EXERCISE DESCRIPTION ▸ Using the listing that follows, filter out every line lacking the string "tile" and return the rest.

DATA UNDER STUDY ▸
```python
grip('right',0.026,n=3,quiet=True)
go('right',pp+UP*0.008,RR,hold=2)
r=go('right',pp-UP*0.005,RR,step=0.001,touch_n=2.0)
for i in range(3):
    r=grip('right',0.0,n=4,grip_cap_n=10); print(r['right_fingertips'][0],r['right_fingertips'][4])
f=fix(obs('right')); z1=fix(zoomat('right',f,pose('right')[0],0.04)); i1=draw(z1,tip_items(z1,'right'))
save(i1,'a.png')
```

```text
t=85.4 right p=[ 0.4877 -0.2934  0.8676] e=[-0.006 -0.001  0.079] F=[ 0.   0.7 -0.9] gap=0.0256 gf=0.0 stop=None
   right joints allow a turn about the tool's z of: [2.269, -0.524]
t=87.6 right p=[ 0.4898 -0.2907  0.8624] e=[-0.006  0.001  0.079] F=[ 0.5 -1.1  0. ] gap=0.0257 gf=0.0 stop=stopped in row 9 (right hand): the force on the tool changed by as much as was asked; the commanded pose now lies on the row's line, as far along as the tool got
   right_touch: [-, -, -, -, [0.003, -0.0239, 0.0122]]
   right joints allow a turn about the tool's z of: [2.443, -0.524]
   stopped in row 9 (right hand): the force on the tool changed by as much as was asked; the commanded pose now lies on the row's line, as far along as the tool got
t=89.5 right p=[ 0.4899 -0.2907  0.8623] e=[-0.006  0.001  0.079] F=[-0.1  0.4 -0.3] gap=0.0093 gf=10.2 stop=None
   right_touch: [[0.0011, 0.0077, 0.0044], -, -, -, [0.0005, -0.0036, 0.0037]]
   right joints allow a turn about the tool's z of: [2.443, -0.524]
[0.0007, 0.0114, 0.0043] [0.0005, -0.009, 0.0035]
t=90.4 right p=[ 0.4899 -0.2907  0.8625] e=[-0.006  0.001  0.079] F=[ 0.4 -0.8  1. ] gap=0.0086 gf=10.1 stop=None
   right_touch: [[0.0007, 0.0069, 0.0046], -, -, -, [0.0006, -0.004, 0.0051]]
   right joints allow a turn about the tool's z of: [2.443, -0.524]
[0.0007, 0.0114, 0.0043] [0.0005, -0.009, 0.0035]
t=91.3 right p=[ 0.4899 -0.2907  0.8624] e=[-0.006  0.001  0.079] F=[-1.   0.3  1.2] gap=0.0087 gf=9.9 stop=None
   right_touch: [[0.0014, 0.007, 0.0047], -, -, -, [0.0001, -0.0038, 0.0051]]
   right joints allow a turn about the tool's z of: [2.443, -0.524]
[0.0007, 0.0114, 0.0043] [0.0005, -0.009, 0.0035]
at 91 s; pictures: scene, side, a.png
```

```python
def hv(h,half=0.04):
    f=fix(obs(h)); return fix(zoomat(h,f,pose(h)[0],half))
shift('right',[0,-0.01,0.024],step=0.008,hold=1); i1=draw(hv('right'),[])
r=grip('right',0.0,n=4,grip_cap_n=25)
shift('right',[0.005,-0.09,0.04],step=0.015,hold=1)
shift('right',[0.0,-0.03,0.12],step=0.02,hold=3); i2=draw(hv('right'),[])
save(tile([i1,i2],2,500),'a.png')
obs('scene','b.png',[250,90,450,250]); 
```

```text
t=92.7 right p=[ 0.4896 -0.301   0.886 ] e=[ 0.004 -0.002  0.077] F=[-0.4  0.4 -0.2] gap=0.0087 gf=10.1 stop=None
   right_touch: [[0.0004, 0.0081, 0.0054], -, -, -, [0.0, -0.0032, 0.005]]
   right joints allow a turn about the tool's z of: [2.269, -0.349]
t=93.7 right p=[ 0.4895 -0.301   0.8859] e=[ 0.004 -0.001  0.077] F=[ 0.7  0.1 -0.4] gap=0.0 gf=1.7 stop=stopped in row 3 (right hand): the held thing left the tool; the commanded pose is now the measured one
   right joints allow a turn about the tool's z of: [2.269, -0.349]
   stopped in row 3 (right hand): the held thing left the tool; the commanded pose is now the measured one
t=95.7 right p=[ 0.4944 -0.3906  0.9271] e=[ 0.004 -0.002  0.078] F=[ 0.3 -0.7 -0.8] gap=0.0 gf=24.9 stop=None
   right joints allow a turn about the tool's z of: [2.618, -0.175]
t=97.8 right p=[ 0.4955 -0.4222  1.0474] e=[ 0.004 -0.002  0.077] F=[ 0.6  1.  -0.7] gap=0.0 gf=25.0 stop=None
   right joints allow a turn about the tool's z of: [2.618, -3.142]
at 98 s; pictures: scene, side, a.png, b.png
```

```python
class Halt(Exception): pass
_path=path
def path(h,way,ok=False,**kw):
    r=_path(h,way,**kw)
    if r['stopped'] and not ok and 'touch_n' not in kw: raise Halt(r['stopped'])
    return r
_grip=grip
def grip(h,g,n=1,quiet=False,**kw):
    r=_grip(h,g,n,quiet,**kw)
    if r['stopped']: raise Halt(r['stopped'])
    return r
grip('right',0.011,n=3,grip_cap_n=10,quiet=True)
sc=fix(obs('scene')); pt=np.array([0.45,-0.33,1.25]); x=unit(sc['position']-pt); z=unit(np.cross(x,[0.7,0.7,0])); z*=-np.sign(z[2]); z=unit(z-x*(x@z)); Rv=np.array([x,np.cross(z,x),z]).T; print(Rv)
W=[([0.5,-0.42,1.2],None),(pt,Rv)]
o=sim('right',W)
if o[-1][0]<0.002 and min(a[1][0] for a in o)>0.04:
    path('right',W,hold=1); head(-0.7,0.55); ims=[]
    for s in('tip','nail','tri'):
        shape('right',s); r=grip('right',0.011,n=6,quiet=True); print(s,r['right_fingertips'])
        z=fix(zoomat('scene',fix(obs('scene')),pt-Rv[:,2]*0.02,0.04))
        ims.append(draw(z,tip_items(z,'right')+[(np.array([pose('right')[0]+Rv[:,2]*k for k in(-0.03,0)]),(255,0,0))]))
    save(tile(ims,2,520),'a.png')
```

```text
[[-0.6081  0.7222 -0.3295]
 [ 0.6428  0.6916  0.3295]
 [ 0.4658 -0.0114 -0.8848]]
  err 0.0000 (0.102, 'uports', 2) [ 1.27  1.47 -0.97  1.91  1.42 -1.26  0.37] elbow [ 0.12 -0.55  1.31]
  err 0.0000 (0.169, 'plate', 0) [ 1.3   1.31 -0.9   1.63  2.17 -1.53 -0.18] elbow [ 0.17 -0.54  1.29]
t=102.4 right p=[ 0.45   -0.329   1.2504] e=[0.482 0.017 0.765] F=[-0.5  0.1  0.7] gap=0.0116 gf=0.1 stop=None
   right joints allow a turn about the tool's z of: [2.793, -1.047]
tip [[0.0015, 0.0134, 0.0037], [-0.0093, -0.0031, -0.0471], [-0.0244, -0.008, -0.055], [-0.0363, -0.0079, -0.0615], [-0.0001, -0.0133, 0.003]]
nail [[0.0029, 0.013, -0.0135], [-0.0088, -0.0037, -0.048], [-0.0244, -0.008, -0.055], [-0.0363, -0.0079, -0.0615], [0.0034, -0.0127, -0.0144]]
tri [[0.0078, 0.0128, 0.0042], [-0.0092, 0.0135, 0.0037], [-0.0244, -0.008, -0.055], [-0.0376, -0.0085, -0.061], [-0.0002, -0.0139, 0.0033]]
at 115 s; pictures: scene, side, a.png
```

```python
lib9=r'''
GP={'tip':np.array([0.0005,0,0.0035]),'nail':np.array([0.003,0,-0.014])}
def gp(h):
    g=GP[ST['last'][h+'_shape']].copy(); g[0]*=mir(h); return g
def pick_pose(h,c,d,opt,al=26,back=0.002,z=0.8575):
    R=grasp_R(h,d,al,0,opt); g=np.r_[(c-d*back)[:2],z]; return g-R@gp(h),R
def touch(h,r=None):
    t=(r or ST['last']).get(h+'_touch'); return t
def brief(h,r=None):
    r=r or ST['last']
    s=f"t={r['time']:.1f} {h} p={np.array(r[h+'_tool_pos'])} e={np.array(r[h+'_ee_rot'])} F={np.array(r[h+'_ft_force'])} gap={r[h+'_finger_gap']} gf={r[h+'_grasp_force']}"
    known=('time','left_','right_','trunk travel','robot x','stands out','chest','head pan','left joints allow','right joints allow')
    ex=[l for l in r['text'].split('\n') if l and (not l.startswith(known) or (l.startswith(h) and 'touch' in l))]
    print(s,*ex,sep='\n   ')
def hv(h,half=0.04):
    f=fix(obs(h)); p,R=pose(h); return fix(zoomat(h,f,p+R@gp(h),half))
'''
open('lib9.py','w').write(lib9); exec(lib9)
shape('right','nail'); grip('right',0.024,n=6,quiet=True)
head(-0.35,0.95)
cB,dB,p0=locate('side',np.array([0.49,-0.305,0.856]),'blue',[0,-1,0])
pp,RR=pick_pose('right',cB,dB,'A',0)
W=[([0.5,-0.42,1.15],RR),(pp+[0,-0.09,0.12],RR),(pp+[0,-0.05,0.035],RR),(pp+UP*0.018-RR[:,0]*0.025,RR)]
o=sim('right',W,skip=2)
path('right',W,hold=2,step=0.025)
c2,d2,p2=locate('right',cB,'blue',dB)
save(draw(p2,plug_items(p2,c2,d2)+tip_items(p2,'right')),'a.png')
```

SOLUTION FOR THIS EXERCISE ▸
save(tile([i1,i2],2,500),'a.png')
    save(tile(ims,2,520),'a.png')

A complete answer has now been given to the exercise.